20世纪60年代的新编历史剧,如《白蛇传》《杨门女将》《赵氏孤儿》《秦香莲》等都成为新的经典保留下来,常演不衰,就是因为突出了表现人物的唱、念、做、打等高

“含金量”的技艺。《杨门女将》前面以青衣应工,后面以刀马旦应工,观听过瘾;《白蛇传・断桥》声情并茂。新时期的《曹操与杨修》通过花脸、老生的表演,突出心理和幻觉;《骆驼祥子》前面的洋车舞,表现祥子初买新车的喜悦激动;后面的双醉舞,用意象化的舞蹈表现酒醉,并结合、吸取了芭蕾等技艺因素。 现在有的新戏失去了反复咀嚼,百看不厌的魅力,原因就在于表演技艺化,只满足于情节敷衍,图解剧本。因此,想要恢复京剧的活力,恐怕要记住“情感在左,技巧在右”这一法则,既要有人物有情感,又要有功底有技巧。 六、“魂”为“痕”之根 苏联导演丹钦科曾说过“导演应该死在演员身上而复生。
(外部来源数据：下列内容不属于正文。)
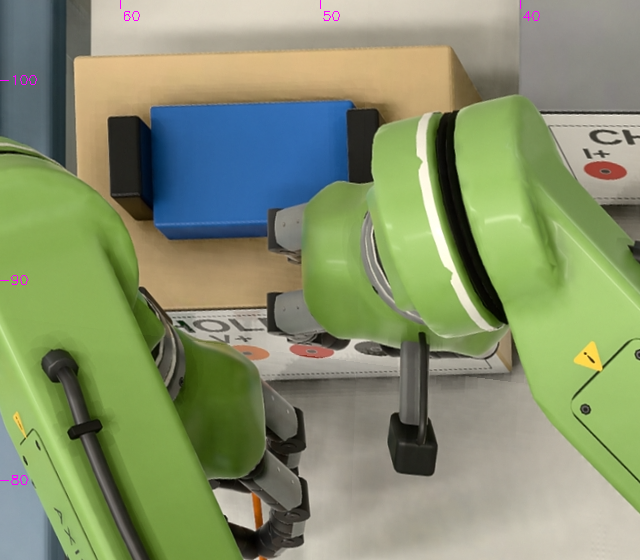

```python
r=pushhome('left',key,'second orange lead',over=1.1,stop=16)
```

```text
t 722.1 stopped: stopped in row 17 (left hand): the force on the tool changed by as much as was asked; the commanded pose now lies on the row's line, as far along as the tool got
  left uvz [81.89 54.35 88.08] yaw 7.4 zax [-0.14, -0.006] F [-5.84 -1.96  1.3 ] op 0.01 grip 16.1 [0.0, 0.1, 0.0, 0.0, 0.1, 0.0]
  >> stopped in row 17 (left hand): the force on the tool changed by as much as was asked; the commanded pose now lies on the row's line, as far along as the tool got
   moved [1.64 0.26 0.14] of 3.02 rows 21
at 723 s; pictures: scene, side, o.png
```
”戏曲导演郑亦秋也曾说:“好的导演艺术,看完戏以后,虽然不见导演,但体现导演之魂。导演的痕迹不能在台上无处不在,但是观众能感觉到导演的灵魂,感觉有导演的戏与没导演的戏不一样。”这两位导演表达了同一个意思:戏曲导演艺术要在表演艺术中去体现,而不是游离于表演艺术之外去自我体现。 郑亦秋导演的戏,如《杨门女将》《赵氏孤儿》《穆桂英挂帅》,都是成功之作,正是因其将导演的灵魂附在了表演的身上。导演追求自己的风格本来无可厚非,但过分显示导演技法,把表演艺术挤到一旁。演员失去了创造机会和创造意识,而成为活的道具、棋子和傀儡的时候,观众想看表演的期待就被导演的痕迹淹没了。 所以说,如果导演有卖弄手法、哗众取宠之心,而无扎扎实实塑造人物之意,把演员当成装饰品来任意摆设,那么,即使戏里处处可见导演之“痕”,却惟独没有导演之“魂”。 结语 “一语天然万古新,豪华落尽见真淳。”任何一门艺术都要遵循自身的基本规律才能不断发展。国家京剧院传承的是京剧的内在精神,而并非只是京剧的外部轮廓。国家京剧院近年来创作的新戏,无不深入对京剧本体进行思考,推崇“返璞归真”的导演理念:比如《慈禧与德龄》从新的视角,重在人物复杂内心性格的刻画和深度形象的塑造,是贯彻“演人”的思想;《安国夫人》充分运用程式化的表现手法,展现“角儿”身上的技艺,是强调“人演”的魅力;正在创作的《丝路长城》虽然与国家大剧院合作,却不在舞美设计和舞台装置上走豪华路线,是本着回归京剧艺术本体的态度,进行扎扎实实的创作,回归戏曲“本真”,不迎合,不敷衍,不忘初心,不忘来路,以质朴之风体现戏曲艺术固有之美,是当下戏曲导演任重而道远的职责。